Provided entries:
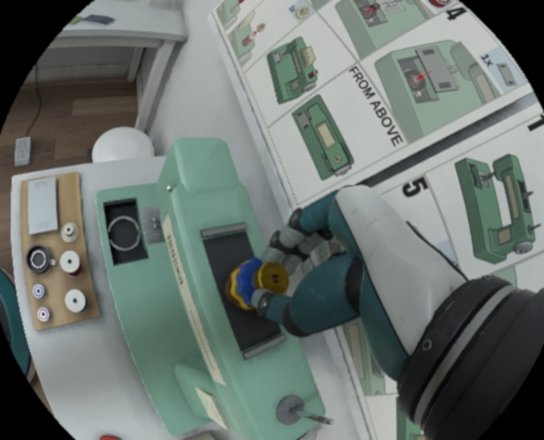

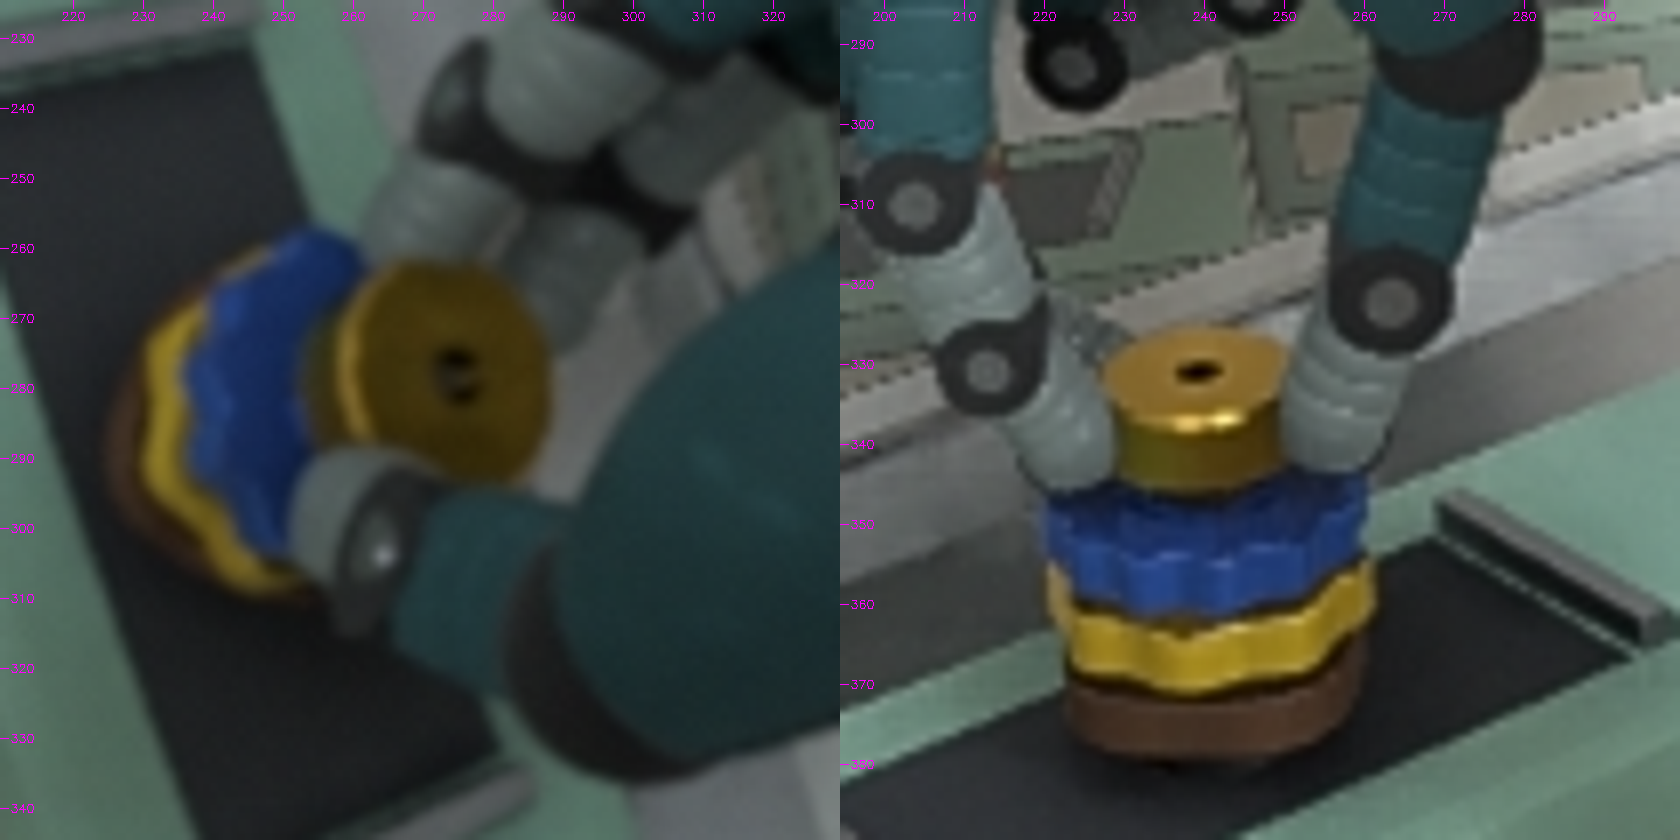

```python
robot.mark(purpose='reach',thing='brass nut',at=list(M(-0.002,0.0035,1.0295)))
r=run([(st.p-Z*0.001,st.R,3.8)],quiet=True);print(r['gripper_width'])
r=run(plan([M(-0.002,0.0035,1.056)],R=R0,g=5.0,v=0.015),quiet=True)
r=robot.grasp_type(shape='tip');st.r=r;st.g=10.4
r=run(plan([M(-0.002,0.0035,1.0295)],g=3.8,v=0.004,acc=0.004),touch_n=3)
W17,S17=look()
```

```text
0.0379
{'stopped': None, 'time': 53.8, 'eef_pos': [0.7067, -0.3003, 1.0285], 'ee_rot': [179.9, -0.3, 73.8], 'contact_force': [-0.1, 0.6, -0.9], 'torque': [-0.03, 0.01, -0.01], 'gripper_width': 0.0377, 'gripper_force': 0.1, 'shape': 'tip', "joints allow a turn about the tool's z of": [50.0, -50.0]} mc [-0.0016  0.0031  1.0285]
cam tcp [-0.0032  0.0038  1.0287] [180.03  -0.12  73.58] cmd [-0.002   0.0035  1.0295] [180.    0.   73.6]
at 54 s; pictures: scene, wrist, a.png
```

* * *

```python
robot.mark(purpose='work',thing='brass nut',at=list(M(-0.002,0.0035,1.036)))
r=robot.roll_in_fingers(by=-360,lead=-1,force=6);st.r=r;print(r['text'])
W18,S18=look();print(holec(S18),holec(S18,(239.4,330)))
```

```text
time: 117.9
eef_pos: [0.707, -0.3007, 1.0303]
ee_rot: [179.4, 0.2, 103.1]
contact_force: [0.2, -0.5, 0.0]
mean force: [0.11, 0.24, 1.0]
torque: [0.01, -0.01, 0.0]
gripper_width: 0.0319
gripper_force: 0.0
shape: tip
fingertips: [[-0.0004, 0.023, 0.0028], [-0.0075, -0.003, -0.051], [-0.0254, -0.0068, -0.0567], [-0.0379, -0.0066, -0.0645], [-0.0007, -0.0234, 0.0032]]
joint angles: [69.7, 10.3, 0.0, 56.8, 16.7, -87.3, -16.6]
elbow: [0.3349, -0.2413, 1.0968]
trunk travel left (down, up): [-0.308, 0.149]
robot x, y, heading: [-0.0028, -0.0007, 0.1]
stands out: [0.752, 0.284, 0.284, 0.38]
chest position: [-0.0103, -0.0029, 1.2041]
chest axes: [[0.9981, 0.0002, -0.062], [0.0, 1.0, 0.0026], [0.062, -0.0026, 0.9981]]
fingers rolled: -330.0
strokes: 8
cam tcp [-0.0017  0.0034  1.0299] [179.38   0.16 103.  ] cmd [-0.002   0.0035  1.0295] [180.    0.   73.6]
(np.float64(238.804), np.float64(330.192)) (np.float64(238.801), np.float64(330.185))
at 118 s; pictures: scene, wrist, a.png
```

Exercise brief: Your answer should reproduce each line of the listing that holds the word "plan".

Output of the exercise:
r=run(plan([M(-0.002,0.0035,1.056)],R=R0,g=5.0,v=0.015),quiet=True)
r=run(plan([M(-0.002,0.0035,1.0295)],g=3.8,v=0.004,acc=0.004),touch_n=3)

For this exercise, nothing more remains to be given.